Das zweite große Vorhaben , die Digitalisierung der Verwaltung, behandelt der „Zukunftspakt"“ it schwergewichtigen Überschriften wie: Bessere Anbindung an das Breitbandnetz, Organisations- und Rollenkonzept „Digitalisierung“, Arbeit des IKT-Lenkungsrats (IKT für Informations- und Kommunikationstechnik, Anm. d. Red.), Aufstellung des ITDZ (für IT-Dienstleistungszentrum, Anm. d. Red.) als Landesdienstleister“. Das hat mit der Forderung der Kommission von Heinrich Alt, die Digitalisierung der Landesverwaltung zur Chefsache zu machen, kaum etwas zu tun. Es geht nur um die notwendigen technischen und organisatorischen Voraussetzungen.

Berlins Regierungen mangelt es an Weitblick

Der „Zukunftspakt“ soll offenbar nur dafür sorgen, dass ein bestehendes Gremium, der IKT-Lenkungsrat, endlich arbeitsfähig wird. Ein bitteres Eingeständnis, dass es die zuständige Staatssekretärin Sabine Smentek (noch immer) nicht hinbekommt. Das ist Berlin.

Ein großer Teil der neuen Reformprojekte (elf von 26) befassen sich übrigens damit, dass Berlin ein „attraktiver Arbeitgeber“ wird.
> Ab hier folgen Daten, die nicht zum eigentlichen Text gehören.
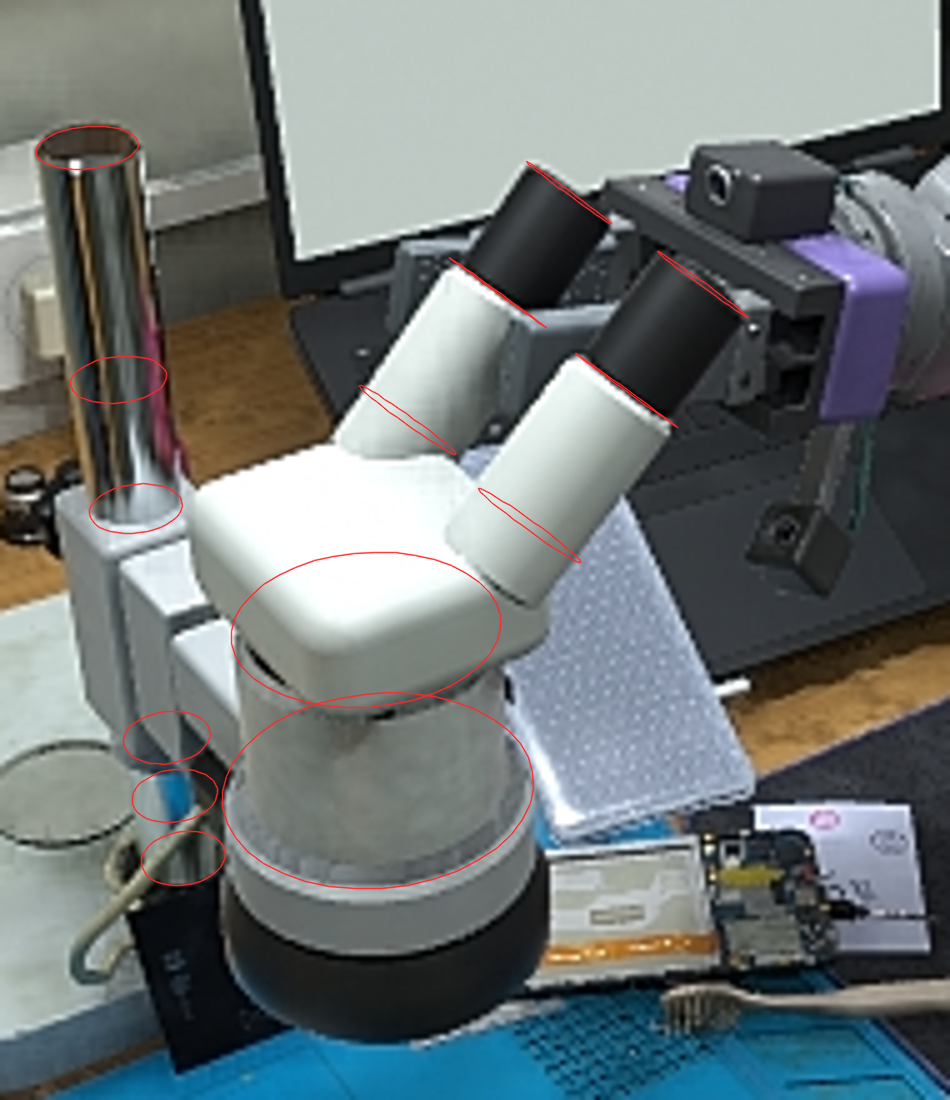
Nach vielen Jahren des harten Sparens ist das sicher wichtig. Andererseits ist es eine selbstverständliche Aufgabe. In Berlin brauchen wir dafür einen „Zukunftspakt“ – wie soll da Hoffnung aufkeimen?
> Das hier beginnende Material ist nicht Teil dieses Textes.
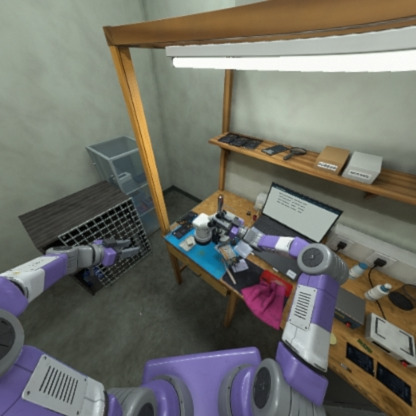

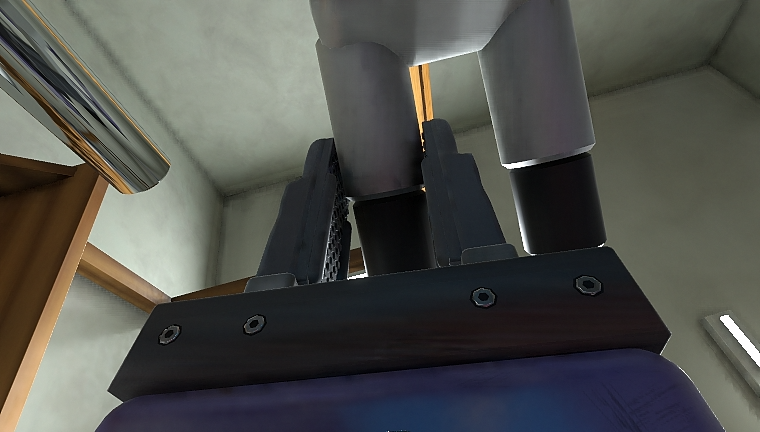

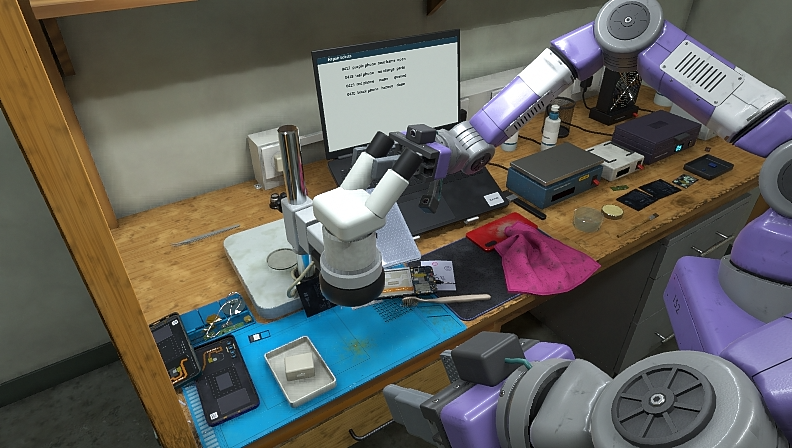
Die 1920 hart umkämpfte Entscheidung für „Groß-Berlin“ zeigt, was auch heute gebraucht wird: Tatkraft und Weitblick der Regierung. Daran mangelt es in unserer Stadt, und zwar unabhängig davon, wer gerade regiert. Nach allem was wir in der Vergangenheit mit Projekten, Kommissionen, Enquetegremien für eine Reform der Berliner Verwaltung erlebt haben, ist zu befürchten, dass auch der „Zukunftspakt“ dort landet, wo schon die anderen Papiere liegen.